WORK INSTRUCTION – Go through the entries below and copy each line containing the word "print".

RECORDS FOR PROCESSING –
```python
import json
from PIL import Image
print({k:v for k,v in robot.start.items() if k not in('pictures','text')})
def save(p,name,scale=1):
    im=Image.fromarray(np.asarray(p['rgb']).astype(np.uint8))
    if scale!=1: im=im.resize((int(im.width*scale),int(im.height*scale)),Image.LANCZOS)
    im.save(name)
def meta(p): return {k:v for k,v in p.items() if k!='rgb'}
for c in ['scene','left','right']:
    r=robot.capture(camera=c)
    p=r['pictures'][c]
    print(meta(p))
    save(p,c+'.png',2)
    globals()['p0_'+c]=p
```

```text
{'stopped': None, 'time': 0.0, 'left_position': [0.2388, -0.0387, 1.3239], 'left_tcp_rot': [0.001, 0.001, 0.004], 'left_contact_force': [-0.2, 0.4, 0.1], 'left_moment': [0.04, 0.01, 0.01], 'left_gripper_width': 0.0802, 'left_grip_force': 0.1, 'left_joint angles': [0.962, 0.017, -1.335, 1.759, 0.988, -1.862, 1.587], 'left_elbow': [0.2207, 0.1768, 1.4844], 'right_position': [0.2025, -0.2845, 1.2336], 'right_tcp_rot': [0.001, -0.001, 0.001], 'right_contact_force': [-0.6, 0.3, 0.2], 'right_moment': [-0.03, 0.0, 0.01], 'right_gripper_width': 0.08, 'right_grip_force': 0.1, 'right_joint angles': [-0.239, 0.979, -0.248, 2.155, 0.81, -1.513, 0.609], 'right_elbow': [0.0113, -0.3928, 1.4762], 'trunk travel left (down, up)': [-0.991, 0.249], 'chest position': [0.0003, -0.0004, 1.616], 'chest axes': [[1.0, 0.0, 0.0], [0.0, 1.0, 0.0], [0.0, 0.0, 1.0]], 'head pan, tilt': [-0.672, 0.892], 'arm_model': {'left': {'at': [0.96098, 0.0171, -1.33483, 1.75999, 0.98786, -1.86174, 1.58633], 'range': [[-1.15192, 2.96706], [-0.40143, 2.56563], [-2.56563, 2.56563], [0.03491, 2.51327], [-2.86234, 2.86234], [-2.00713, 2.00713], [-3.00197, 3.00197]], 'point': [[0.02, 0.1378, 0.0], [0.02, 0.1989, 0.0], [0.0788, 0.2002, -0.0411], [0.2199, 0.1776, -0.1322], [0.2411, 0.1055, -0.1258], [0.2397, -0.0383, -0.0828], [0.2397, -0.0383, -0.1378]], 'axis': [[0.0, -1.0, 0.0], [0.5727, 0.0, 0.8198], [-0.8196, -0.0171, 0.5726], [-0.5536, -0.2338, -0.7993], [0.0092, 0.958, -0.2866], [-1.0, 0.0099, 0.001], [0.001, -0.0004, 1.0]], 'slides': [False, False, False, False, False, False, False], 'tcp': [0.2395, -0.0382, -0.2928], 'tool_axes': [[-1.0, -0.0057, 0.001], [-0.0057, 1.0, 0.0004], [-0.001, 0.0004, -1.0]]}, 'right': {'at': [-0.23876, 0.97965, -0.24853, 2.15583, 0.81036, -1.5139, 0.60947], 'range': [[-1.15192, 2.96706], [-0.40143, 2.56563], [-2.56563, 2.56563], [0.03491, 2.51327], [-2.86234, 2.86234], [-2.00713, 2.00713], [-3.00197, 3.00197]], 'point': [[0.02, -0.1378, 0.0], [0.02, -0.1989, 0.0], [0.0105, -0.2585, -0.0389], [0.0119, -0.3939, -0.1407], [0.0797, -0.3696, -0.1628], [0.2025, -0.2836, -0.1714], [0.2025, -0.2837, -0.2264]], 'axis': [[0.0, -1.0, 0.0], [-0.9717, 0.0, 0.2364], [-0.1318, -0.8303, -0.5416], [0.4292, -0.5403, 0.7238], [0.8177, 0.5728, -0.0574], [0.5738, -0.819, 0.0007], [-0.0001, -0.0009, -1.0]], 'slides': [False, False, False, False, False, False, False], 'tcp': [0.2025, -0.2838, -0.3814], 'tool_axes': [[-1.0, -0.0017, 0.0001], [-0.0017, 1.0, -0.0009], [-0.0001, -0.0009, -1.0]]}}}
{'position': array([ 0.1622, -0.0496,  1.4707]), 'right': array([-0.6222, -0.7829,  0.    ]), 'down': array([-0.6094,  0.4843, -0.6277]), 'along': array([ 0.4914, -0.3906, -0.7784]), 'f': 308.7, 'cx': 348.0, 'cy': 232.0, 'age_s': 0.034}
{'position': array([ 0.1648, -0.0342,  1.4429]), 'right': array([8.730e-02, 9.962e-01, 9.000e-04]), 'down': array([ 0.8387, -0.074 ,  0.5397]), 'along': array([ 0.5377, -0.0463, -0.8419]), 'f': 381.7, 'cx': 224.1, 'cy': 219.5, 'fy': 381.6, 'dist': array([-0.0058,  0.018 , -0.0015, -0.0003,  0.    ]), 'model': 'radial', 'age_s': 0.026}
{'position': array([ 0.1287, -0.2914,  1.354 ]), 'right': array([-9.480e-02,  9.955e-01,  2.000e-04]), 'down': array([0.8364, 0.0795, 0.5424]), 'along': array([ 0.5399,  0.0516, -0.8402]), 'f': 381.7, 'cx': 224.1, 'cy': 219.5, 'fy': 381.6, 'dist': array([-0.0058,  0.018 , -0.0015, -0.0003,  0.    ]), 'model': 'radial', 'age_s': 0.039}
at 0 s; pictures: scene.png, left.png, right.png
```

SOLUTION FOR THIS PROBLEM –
print({k:v for k,v in robot.start.items() if k not in('pictures','text')})
    print(meta(p))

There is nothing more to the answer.